Rev. Idramitrasa in Brahmi, Panchala symbols.

The last independent ruler of Ahichatra was Achyuta Naga, who was defeated by Samudragupta, after which Panchala was annexed into the Gupta Empire. The coins of Achyuta found from Ahichatra have a wheel of eight spokes on the reverse and the legend Achyu on the obverse.

== Archaeology ==
The site was briefly explored by Sir Alexander Cunningham in 1871, and then excavated by the ASI from 1940 for "about five years". The excavations found brick fortifications and continuity of occupation from a period before 600 BCE to 1100 CE. During the first excavations in 1940–44, the Painted Gray Ware pottery were found at the earliest level. Ruins of this city could be identified from the remote sensing imagery of IRS (Indian Remote Sensing) satellites. The ruins reveal that the city had a triangular shape. Recent excavations in Ahichchhatra showed it was first inhabited by the middle of the second millennium BC with Ochre Coloured Pottery culture people, followed by Black and Red Ware culture.

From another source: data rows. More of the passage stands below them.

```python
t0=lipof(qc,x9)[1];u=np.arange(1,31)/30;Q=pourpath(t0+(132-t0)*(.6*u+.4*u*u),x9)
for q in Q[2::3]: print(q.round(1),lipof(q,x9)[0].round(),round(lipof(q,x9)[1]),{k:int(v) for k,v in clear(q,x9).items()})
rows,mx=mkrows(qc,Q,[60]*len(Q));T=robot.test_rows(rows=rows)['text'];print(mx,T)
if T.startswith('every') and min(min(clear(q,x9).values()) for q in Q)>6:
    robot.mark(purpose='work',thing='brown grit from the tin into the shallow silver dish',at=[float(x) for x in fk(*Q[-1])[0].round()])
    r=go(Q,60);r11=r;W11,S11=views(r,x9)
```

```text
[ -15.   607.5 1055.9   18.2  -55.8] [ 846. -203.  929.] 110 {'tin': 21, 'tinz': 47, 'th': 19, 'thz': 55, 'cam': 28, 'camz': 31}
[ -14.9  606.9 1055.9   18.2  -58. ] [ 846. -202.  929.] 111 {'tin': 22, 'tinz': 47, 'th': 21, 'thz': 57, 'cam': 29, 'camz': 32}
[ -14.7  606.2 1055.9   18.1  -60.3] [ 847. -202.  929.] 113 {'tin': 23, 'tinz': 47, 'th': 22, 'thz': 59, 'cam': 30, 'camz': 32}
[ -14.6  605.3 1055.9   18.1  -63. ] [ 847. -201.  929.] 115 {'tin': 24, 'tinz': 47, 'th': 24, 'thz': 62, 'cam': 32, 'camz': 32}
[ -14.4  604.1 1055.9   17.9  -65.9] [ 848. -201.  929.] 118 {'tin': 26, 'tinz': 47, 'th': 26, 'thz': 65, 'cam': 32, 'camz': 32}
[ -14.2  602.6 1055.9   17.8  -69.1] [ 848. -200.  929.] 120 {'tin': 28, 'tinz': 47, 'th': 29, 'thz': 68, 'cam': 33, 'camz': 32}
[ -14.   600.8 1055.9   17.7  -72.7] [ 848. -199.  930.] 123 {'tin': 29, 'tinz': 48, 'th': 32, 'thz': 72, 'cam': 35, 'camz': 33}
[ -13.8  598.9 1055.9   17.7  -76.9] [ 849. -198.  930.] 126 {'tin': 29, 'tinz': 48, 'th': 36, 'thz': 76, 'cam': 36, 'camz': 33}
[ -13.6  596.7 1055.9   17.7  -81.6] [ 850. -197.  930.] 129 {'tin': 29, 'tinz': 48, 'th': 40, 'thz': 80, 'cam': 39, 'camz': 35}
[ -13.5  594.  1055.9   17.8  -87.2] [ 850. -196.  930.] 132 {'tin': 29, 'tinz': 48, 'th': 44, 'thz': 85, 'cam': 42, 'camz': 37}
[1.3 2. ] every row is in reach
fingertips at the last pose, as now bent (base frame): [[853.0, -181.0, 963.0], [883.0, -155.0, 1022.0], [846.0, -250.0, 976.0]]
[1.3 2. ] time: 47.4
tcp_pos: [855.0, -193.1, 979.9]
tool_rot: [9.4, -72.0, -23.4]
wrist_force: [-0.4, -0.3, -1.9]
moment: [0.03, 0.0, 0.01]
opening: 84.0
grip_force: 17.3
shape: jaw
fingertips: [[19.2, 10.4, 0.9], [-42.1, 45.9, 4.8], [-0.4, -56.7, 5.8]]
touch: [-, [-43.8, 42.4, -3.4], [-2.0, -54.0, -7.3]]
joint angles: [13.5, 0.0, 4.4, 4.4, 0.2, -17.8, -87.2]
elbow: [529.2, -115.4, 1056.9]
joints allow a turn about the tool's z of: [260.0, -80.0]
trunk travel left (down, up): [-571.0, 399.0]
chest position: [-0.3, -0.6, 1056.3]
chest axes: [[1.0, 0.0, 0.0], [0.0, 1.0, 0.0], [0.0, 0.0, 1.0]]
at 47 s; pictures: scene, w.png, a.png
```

Around 1000 BC, it reached at least 40 hectares of area, making it one of the largest Painted Grey Ware culture sites. Evidence of construction of early fortifications were discovered around 1000 BC indicating first urban development. Near Ahichchhatra, 2 km to its west there is a big pond which is said to trace its ancestry to the time of Mahabharata. The pond, located in the village of Jagannathpur is said to have been made by the pandavas at the time of their forest dwelling (vanvas).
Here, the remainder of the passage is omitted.